Elle sourit pour elle-même, tourna son regard vers sa gauche et mima un baiser discret. Non, elle n’était pas une vieille inutile. Elle avait quelque chose de très important à faire : sauver l’endroit où elle était née, sans savoir encore quelles mesures elle devait prendre.
Chantal la laissa plongée dans ses pensées et regagna sa chambre. À en croire les racontars des habitants de Bescos, Berta était une vieille sorcière. Ils disaient qu’elle avait passé un an enfermée chez elle, à apprendre des arts magiques. Chantal avait un jour demandé qui l’avait initiée et des gens avaient insinué que le démon en personne lui apparaissait pendant la nuit ; d’autres affirmé qu’elle invoquait un prêtre celtique en utilisant des formules que ses parents lui avaient transmises. Mais personne ne s’en souciait : Berta était inoffensive et elle avait toujours de bonnes histoires à raconter.
Tous étaient d’accord avec cette conclusion et pourtant c’étaient toujours les mêmes histoires. Soudain, Chantal se figea, la main sur la poignée de la porte. Elle avait beau avoir souvent entendu Berta faire le récit de la mort de son mari, c’est seulement en cet instant qu’elle se rendit compte qu’il y avait là une leçon capitale pour elle. Elle se rappela sa récente promenade dans la forêt, sa haine sourde – dans tous les sens du terme –, prête à blesser indistinctement tous ceux qui passeraient à sa portée – le village, ses habitants, leur descendance – et elle-même s’il le fallait.
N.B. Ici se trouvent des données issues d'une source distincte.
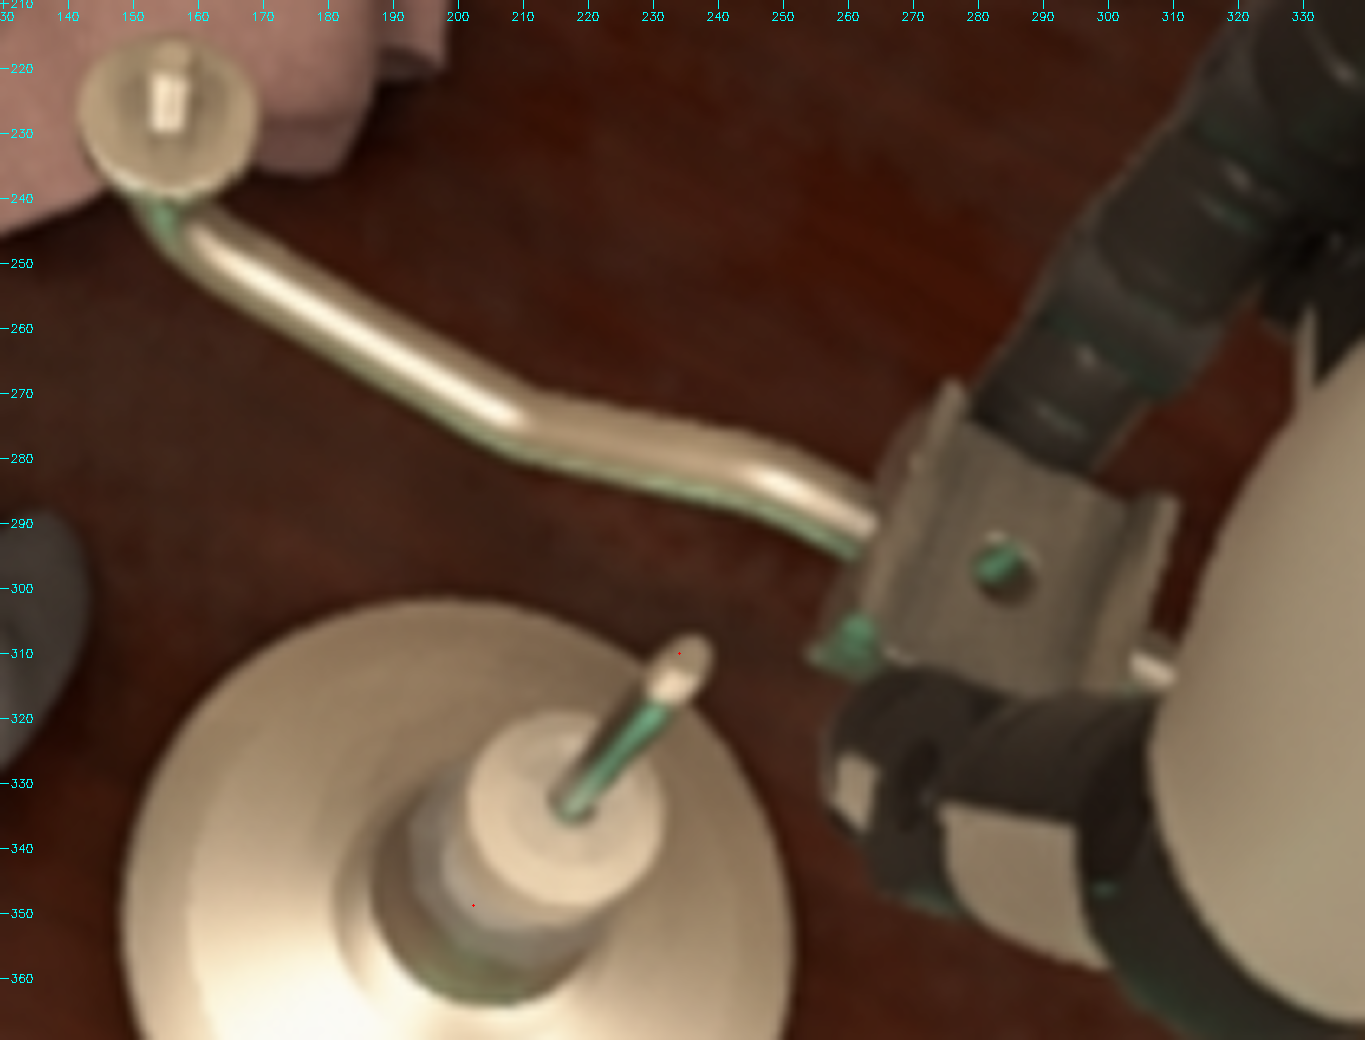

Mais, à vrai dire, la seule cible, c’était l’étranger. Se concentrer, tirer, réussir à tuer la proie. À cet effet, il fallait préparer un plan. Ce serait une sottise de révéler quelque chose ce soir-là, alors que le contrôle de la situation lui échappait. Elle décida de remettre à un jour ou deux le récit de sa rencontre avec l’étranger – se réservant même de ne rien dire.
6
Ce soir-là, quand Chantal encaissa le montant des boissons que l’étranger avait offertes, comme d’habitude, elle remarqua qu’il lui glissait discrètement un billet dans la main.